Québec solidaire pourrait faire la différence
Même si la transformation du mouvement syndical est une tâche de longue haleine, l’Intersyndicale de Québec solidaire pourrait y aller immédiatement de son grain de sel d’autant plus facilement qu’une grande partie du chemin a déjà été parcourue par le parti. Non seulement Québec solidaire appuie-t-il la gratuité, dans le sillage du capitalisme scandinave qui est le modèle de sa direction sociale-libérale, mais il appuie aussi la grève, du moins son député-porte-parole le fait-il alors que le communiqué officiel sur le site le fasse plutôt indirectement sous forme de sa légitimité, et non pas de sa pertinence, face à la provocation et à la répression des forces policières qui savent pouvoir compter sur la confusion politique d’une poignée de casseurs qui font des forces policières la cible principale. L’Alliance sociale a appuyé la grande manifestation du 22 mars et la CSN a voté à son congrès de mai 2011 le principe d’une grève sociale sauf que la démoralisation due à la capitulation du secteur public en 2010 n’a pas aidé à sa préparation jusqu’ici.

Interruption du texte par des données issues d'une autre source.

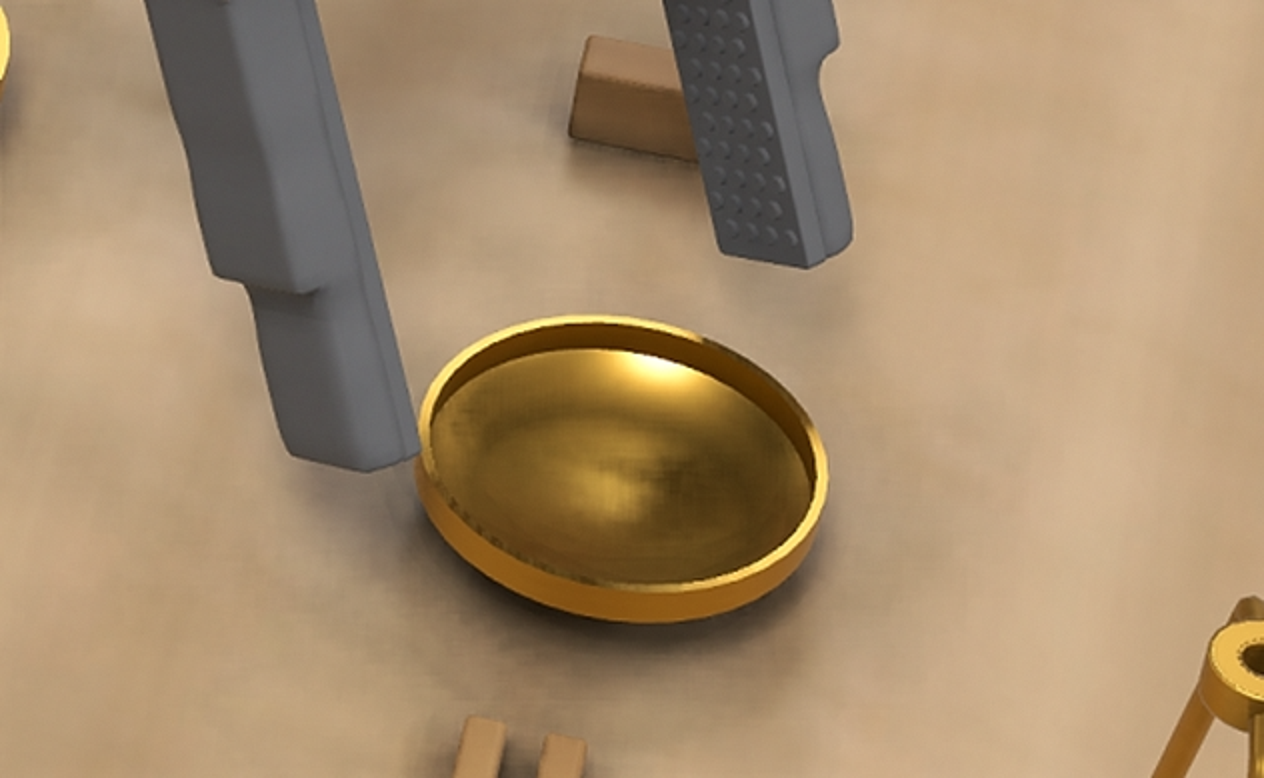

On se dit que l’Intersyndicale pourrait miser sur ces décisions pour appeler publiquement à sa mise en œuvre pour mai (et y contribuer sur le terrain du mieux de ses forces), idéalement le 1er mai de sorte que la fête des travailleur-se-s devienne le nouveau grand rendez-vous, après celui du 22 mars mais en plus grand et en plus profond, propice à une escalade de moyens de pression et possiblement à une reprise des grèves étudiantes si jamais une partie des associations décidaient entre temps leur interruption. Cet appel se combinerait à une agitation interne au sein du parti de sorte à convaincre la direction du parti, non pas d’appeler à une grève sociale de 24 heures ce qui n’est pas de son ressort, mais d’en souhaiter publiquement la réalisation d’ici mai. Telle est la réalité d’un véritable parti de la rue, proactif, au-delà des suivistes appuis et des cortèges avec distribution de littérature, ce qui est tout de même ça de pris.